Continuous phylogenies and distance-based tree reconstruction: Distance-based tree reconstruction, the 4-point condition, neighbor joining. Paulin’s formula and cyclic permutations, balanced minimum evolution (BME). Phylogenetic diversity and the greedy algorithm.
Evolution on a tree (Part one): Markov processes on a line and on a tree. Site substitution models, their classification, and properties. ‘Felsenstein zone’ and phylogenetic mixture models.
Evolution on a tree (Part two): Maximum likelihood and Bayesian methods. Identifiability issues and phylogenetic mixture models. Information-theoretic and algebraic techniques for tree reconstruction models.
Evolution of trees: Modeling speciation and extinction with birth-death models. Edge lengths and predicting phylogenetic diversity loss. Kingman’s coalescent, the multispecies coalescent and lineage sorting. Consistent reconstruction of species trees from conflicting gene trees (Rosenberg et al). Models of genome evolution and lateral gene transfer.
Phylogenetic networks: Networks that represent uncertainty (implicit) vs explicit reticulate evolution (hybrid species, lateral gene transfer, recombination/re-assortment). Embedded trees, softwired and hardwired clusters. Types of networks (pedigree, haplotype, median, level-1). Properties of normal and regular networks. NeighborNet.
Part 2: Semialgebraic statistics, latent tree models, and phylogenetics (Piotr Zwiernik)

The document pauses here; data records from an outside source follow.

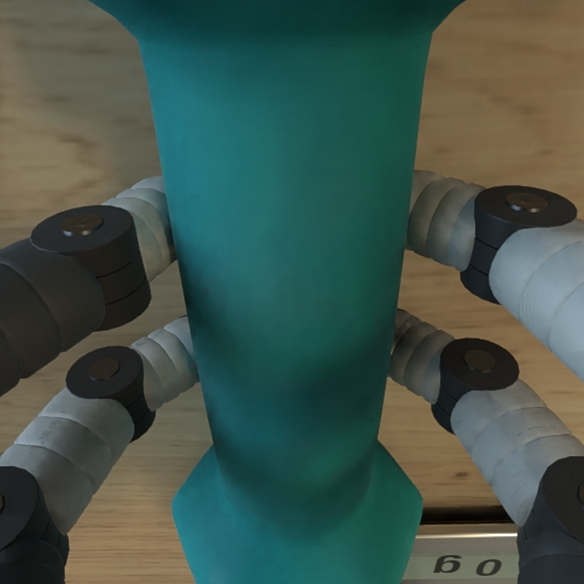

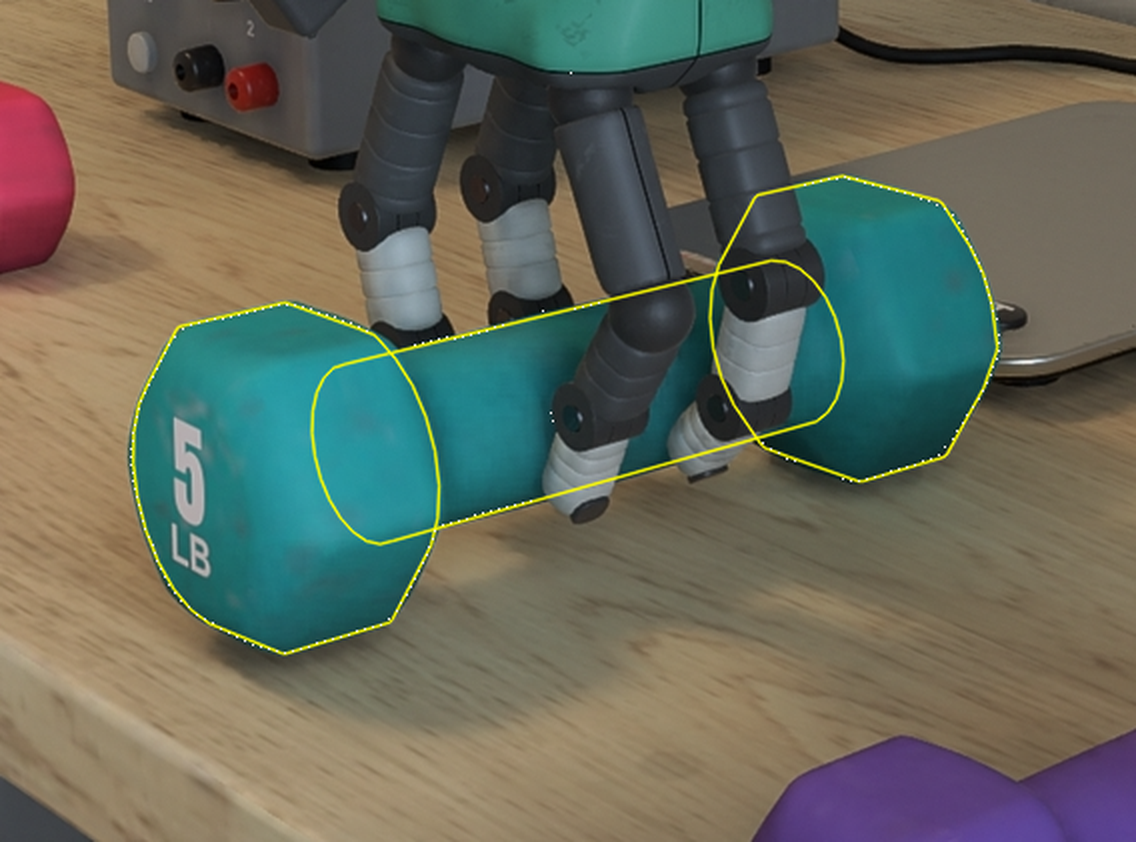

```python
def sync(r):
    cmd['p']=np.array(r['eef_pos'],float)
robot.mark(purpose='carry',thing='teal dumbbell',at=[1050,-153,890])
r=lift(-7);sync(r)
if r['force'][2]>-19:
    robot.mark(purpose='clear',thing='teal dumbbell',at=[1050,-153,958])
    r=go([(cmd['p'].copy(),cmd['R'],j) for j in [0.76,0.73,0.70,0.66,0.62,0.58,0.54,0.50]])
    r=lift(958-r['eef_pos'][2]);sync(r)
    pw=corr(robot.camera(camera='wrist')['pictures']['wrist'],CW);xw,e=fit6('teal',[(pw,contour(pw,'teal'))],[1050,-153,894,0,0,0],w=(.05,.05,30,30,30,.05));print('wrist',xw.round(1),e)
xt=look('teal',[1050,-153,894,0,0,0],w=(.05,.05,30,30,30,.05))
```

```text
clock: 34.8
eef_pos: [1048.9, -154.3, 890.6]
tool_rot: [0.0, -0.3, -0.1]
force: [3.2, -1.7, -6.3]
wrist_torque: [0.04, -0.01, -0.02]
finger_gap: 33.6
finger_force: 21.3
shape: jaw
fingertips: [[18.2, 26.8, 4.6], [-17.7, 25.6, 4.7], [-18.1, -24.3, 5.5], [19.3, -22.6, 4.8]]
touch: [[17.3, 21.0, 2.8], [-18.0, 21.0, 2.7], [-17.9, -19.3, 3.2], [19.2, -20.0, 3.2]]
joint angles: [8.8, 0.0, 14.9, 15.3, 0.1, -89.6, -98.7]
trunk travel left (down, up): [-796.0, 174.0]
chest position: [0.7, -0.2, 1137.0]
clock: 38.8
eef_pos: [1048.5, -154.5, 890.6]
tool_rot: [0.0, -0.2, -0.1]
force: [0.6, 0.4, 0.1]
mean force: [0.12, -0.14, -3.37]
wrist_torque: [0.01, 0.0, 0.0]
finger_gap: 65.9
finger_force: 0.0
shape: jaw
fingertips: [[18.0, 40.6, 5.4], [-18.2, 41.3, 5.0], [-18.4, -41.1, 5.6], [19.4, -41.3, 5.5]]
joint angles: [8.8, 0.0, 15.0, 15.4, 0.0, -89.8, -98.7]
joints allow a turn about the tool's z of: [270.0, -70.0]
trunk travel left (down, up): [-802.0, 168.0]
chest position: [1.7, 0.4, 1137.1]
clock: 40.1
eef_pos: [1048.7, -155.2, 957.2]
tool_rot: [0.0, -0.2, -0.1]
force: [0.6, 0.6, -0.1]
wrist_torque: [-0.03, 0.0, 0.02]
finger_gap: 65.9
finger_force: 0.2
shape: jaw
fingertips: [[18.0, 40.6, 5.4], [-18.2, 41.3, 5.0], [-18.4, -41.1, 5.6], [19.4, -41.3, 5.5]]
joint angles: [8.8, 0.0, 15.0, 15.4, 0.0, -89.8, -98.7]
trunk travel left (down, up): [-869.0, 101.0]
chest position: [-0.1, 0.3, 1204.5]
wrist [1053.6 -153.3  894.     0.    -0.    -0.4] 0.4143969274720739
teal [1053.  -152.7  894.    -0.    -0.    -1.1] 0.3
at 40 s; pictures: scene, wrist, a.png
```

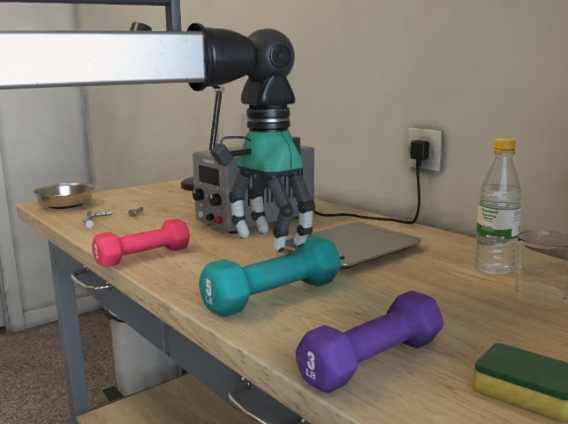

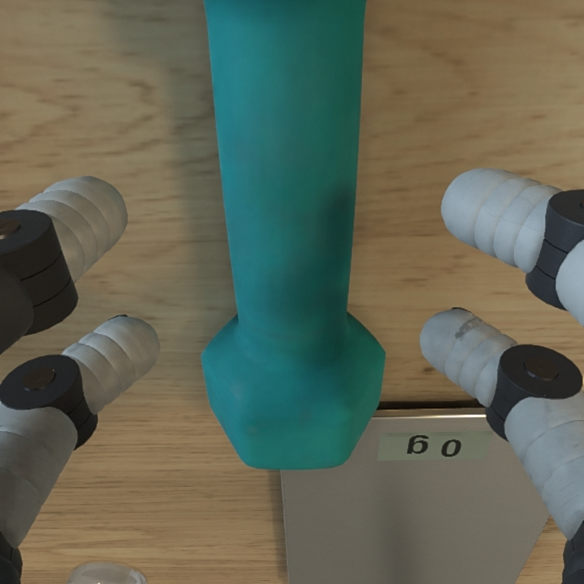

This lecture course is divided into three parts. In part 1, I will present a basic geometric perspective on statistical models and show how algebraic geometry can be useful in statistics and phylogenetics. In part 2, I will define graphical models and graphical models with hidden variables focusing on latent tree models. Graphical models with hidden variables form a rich class of statistical models that leads to many interesting open problems in (real) algebraic geometry. In part 3, I will use this setting to analyze the structure of phylogenetic tree models.
There will be the workshop Algebraic and Combinatorial Phylogenetics between parts 1 and 2. See:
A. Dress, K. Huber, J. Koolen, V. Moulton and A. Spillner, “Basic phylogenetic combinatorics”, Cambridge University Press 2012.
L. Pachter and B. Sturmfels, Algebraic statistics for computational biology, Cambridge University Press 2005.
C. Semple, M. Steel, “Phylogenetics”, Oxford University Press, 2003
M. Steel, “Random paths in evolution”, in preparation
P. Zwiernik, “Semialgebraic statistics and latent tree models”, Chapman&Hall, 2015.
Additional references will be given later.